Он прислал из лагеря несколько открыток. Там все до отказа забито людьми, тесные ряды коек, одежда развешана на натянутых над головой веревках, ни минуты уединения. Тучи гнуса. Он старается не унывать, даже занимается рисованием, но тон последнего письма был подавленный. Сказал, что портрет, который он писал, не удался, что проиграл в пинг-понг, что сливочного масла больше не осталось, что дочитал свой последний русский роман! Он попытался выставить свои страдания в смешном свете – жалкими до нелепости, – но меня только тоска берет. Мне запрещено теперь хоть что-нибудь туда передавать. И навещать запрещено. Всем запрещено.
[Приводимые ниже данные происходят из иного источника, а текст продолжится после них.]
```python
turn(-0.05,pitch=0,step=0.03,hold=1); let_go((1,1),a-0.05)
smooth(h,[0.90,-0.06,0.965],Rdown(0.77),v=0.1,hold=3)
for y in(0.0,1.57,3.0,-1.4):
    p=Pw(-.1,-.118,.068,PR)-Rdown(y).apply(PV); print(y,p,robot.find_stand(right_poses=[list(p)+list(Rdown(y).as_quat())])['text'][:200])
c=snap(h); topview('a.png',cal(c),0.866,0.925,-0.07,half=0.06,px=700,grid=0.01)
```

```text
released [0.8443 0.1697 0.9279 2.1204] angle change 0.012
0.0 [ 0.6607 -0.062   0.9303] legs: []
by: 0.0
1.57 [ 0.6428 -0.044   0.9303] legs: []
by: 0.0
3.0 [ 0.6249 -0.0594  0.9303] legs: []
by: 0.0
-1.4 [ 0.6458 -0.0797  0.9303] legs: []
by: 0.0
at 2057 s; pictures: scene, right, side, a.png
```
На Яве есть еще одна немецкая семья – молодые родители, двое младенцев, я слышала, мать умерла в лагере и дети там остались одни. Отец сидит в лагере, где содержатся только мужчины. Немцы подвергают евреев куда более жутким зверствам, я знаю, – но разве одно зверство исправляет другое? Неужто вся история человечества есть не что иное, как бесконечный цикл мести, вымещаемой на невинных? И мы попали в этот кошмарный механизм, и наши жизни из нас выдавливаются. Это напоминает мне фильм, на который мы с тобой ходили – в «Грейс» или «Делайт» – на дневной сеанс, помнишь, чтобы не сердить Нека? Тот, где женщину насмерть давят валунами. Я этого так и не забыла – яростного ликования тех, кто замучил ее до смерти.
Вчера мне снова нездоровилось. «Ну, это не новость», – скажешь ты. Я, как обычно, отправилась к Ньоману Сугриве, потому что сидеть одной дома и бездельничать было бы хуже. Попробовала поработать за кругом, но руке не хватало твердости, глина не слушалась, все болело, я стискивала зубы и снова и снова сбивала глину в шарики, чуть не плакала, злилась, что у меня не получается справиться с одним комочком глины, а Сугрива все твердил мне что-то непонятное – наверное, говорил: не трать свое время и мою глину и иди домой. Ничего в моей жизни мне больше не подчиняется. Ничего. Наконец он поднялся и громко протопал наружу. Я видела, как он попыхивает сигаретой. Аромат гвоздичного дыма.